A pair of aluminum pants

I’m sitting in the garden, enjoying the warmth of a July day when the tinny chimes if an ice cream van cut through the hawthorn that screens the back of the house and I am transported way back in time.

I say it’s an ice cream van though I’ve never seen it and it plies its trade at the oddest hours and even right through the winter season. Perhaps the good folks that live behind us are partial to the frozen emulsion that serves as a delicacy in England or he has found a more entrepreneurial way to make ends meet.

The tune is easily recognisable however, though the melodious notes of Green Sleeves always strike me as a strange choice for an ice cream seller to announce his arrival but then I am no expert.

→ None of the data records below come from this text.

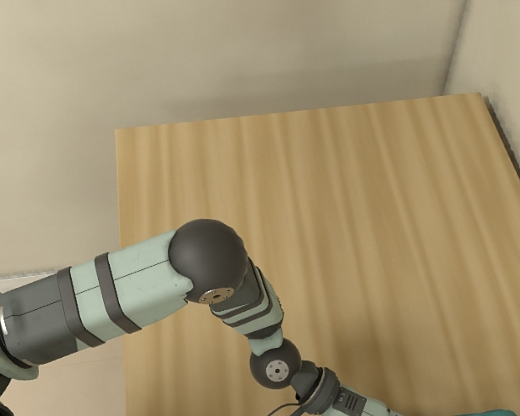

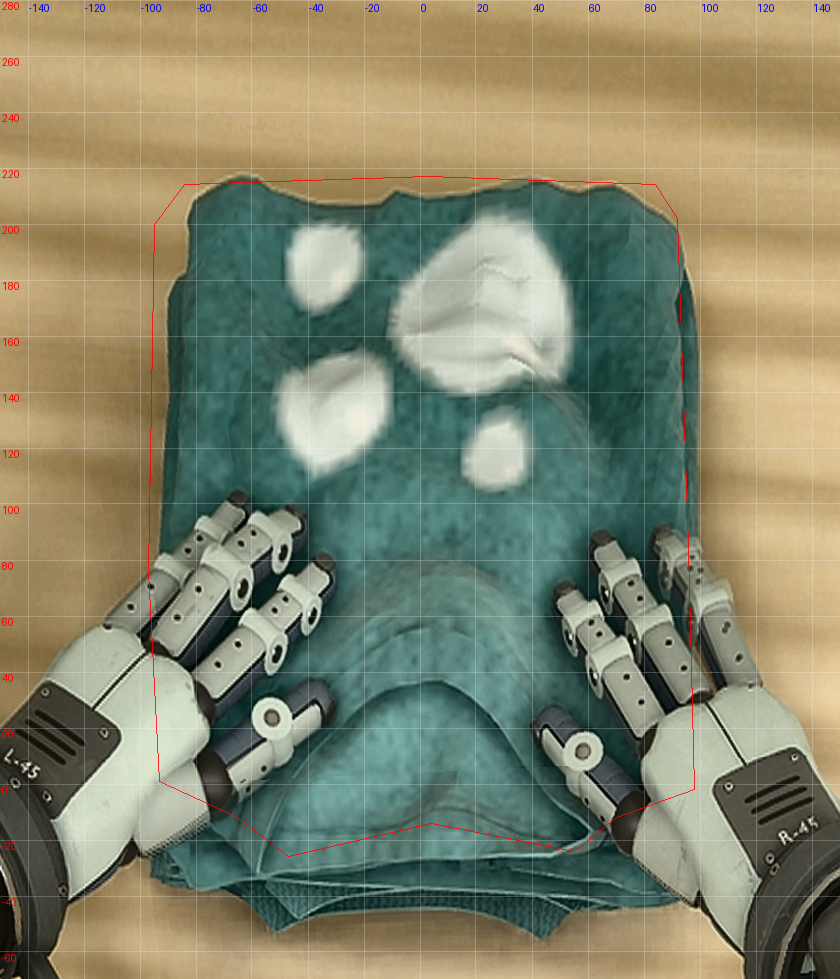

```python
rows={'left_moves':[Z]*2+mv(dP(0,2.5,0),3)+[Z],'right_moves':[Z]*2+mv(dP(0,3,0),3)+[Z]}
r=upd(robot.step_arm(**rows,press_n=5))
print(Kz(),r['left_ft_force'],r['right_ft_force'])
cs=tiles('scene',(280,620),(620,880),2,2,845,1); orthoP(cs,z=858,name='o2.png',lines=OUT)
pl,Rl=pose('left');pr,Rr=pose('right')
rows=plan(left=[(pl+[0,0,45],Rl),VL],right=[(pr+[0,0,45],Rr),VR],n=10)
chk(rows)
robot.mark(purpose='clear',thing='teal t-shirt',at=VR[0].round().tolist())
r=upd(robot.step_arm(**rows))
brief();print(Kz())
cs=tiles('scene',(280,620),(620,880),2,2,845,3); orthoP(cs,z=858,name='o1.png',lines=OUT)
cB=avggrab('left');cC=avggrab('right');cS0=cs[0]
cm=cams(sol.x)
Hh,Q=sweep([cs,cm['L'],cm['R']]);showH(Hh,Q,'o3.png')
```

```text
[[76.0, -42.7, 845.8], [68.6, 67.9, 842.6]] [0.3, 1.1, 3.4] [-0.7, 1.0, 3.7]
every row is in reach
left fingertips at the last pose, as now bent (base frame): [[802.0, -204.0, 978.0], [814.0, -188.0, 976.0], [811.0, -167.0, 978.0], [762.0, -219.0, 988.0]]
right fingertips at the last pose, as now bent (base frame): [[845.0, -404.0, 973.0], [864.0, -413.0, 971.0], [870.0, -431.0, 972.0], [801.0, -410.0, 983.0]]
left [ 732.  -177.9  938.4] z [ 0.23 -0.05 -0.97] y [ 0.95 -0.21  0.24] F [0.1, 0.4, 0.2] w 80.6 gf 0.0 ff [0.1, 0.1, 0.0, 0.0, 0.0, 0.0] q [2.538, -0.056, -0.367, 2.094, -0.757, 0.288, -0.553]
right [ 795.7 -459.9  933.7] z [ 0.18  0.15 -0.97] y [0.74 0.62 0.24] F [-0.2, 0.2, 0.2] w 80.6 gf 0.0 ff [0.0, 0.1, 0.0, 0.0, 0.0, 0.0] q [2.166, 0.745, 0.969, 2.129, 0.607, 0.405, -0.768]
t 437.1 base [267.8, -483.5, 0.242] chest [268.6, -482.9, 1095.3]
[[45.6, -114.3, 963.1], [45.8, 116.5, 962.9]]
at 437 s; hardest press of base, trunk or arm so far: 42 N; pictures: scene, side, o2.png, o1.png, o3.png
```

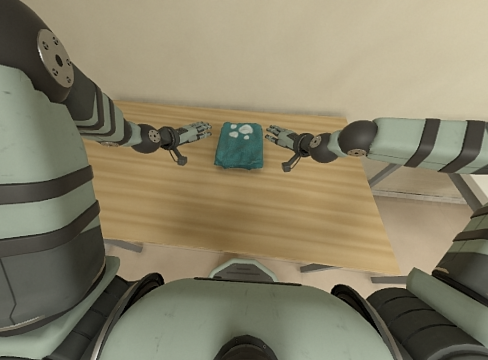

But the tune did take me back, to a time that I cannot even remember.  I cannot because I wasn’t there.  We have created, my wife and I, a shared memory of a time in her youth when she used to listen with her father to comedy recordings by Allan Sherman, an American comedy writer who became famous by parodying songs.  “Hello Muddah, Hello Fadduh” is one of his most famous, you may have heard it.

She has told me all about the songs on many occasions, how her dada loved them and we have pieced them together to create a fabricated past and now I can see her and her Dad, laughing away at the humorous lyrics yet it all happened in a time before I met her.

Of course Green Sleeves was one of the songs that he spoofed on the album ‘My Son, The Folk Singer’. By the way there is also a song called ‘Sarah Jackman on the album  but the tune in question tells the tale of a knight in Sherwood Forrest and goes by the title of ‘Sir Greenbaum’s Madrigal’ and so every time we hear the ice cream seller wind up his chimes we end up singing along:

All day with the mighty sword
And the mighty steed and the mighty lance
All day with that heavy shield
And a pair of aluminum pants.

It was a lovely time in my memory.  I wonder how many more of my recollections I have made up.

p.s. I’m going to sing this instead:

Behind our house is an ice cream man
And he plies his trade any way he can
He drives his van along the streets
To the melodic chime of green sleeves.